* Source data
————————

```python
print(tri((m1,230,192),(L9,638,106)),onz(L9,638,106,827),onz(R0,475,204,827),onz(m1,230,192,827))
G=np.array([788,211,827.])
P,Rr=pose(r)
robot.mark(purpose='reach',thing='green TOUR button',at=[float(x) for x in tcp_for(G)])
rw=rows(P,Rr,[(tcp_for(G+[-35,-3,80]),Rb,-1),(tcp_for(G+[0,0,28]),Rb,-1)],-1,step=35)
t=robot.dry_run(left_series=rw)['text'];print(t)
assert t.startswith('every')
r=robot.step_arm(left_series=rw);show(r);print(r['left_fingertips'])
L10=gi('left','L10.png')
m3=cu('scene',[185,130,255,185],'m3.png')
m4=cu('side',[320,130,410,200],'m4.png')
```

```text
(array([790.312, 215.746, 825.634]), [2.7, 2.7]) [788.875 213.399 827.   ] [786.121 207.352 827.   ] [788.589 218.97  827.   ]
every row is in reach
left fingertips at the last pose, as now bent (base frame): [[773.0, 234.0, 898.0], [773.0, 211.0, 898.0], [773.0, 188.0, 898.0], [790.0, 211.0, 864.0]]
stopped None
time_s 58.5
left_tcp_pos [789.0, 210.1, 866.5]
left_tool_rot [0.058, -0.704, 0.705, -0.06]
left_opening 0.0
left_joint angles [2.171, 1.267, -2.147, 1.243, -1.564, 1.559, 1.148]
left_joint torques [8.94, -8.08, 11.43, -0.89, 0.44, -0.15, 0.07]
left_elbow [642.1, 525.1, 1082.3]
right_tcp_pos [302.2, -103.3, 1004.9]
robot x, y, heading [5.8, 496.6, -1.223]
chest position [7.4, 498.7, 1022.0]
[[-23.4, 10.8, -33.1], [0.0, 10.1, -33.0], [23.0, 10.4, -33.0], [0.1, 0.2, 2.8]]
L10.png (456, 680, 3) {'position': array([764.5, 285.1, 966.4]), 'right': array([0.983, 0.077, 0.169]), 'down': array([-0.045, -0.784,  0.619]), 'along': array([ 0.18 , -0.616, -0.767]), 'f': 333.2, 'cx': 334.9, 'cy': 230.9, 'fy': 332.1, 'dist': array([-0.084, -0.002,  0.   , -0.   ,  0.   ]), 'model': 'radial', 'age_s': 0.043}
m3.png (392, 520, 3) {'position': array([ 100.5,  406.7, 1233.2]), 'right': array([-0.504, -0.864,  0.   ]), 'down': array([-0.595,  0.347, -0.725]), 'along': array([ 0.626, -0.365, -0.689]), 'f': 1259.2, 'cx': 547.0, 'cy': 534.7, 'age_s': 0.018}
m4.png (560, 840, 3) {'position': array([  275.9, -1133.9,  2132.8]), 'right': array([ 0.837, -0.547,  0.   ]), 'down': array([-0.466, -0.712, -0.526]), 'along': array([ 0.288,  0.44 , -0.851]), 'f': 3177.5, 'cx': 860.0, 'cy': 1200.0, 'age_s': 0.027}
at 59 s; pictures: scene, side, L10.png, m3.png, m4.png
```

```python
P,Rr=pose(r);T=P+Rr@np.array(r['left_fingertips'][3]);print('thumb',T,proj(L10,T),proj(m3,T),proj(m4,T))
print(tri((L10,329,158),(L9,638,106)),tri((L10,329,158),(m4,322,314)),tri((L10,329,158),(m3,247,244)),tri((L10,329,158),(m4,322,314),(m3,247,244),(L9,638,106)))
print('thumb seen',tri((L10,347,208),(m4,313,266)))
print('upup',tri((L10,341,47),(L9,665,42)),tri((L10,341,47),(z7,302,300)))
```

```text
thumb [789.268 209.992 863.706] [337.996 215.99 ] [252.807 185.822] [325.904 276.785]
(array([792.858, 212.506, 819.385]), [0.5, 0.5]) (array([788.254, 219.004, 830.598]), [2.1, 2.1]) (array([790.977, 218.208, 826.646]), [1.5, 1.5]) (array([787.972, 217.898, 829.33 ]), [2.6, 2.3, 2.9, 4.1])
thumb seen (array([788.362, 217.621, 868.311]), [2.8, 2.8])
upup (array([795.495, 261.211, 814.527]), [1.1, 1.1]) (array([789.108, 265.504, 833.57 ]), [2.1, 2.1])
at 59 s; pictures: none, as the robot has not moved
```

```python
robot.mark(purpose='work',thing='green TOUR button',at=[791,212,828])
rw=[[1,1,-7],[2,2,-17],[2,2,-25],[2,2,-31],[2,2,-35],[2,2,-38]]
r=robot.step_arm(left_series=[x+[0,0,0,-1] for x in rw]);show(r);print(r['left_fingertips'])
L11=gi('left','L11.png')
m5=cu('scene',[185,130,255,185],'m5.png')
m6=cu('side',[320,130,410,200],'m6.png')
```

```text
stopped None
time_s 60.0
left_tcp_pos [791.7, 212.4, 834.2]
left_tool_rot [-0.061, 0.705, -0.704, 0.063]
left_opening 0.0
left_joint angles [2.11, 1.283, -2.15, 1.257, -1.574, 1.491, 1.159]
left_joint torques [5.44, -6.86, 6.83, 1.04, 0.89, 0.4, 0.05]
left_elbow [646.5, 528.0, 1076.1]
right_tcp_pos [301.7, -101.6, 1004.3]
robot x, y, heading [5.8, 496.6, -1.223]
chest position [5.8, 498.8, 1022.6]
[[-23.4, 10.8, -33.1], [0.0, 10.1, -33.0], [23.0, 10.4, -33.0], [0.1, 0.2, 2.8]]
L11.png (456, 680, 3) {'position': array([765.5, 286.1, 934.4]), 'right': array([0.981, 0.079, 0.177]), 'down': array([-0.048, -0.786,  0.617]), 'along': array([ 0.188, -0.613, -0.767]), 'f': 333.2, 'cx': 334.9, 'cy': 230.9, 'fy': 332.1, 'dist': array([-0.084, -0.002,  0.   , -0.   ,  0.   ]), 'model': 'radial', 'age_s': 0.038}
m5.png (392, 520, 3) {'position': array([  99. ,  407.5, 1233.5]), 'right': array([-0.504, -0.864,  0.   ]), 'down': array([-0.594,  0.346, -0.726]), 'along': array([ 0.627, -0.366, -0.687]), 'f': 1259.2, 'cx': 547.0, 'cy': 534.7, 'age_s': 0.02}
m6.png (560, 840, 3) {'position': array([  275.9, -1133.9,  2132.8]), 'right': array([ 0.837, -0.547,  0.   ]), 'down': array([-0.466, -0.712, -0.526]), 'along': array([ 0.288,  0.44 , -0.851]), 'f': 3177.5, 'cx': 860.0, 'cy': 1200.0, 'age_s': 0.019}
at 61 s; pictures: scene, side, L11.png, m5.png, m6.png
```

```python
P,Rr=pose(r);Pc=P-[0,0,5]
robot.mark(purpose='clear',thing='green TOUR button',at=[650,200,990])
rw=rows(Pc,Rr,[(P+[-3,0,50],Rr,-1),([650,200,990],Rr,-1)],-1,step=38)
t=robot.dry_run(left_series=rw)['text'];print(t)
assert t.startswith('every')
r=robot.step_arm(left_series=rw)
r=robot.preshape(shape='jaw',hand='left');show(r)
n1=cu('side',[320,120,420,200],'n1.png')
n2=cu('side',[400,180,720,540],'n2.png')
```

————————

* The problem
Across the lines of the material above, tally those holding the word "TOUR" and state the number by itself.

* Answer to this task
3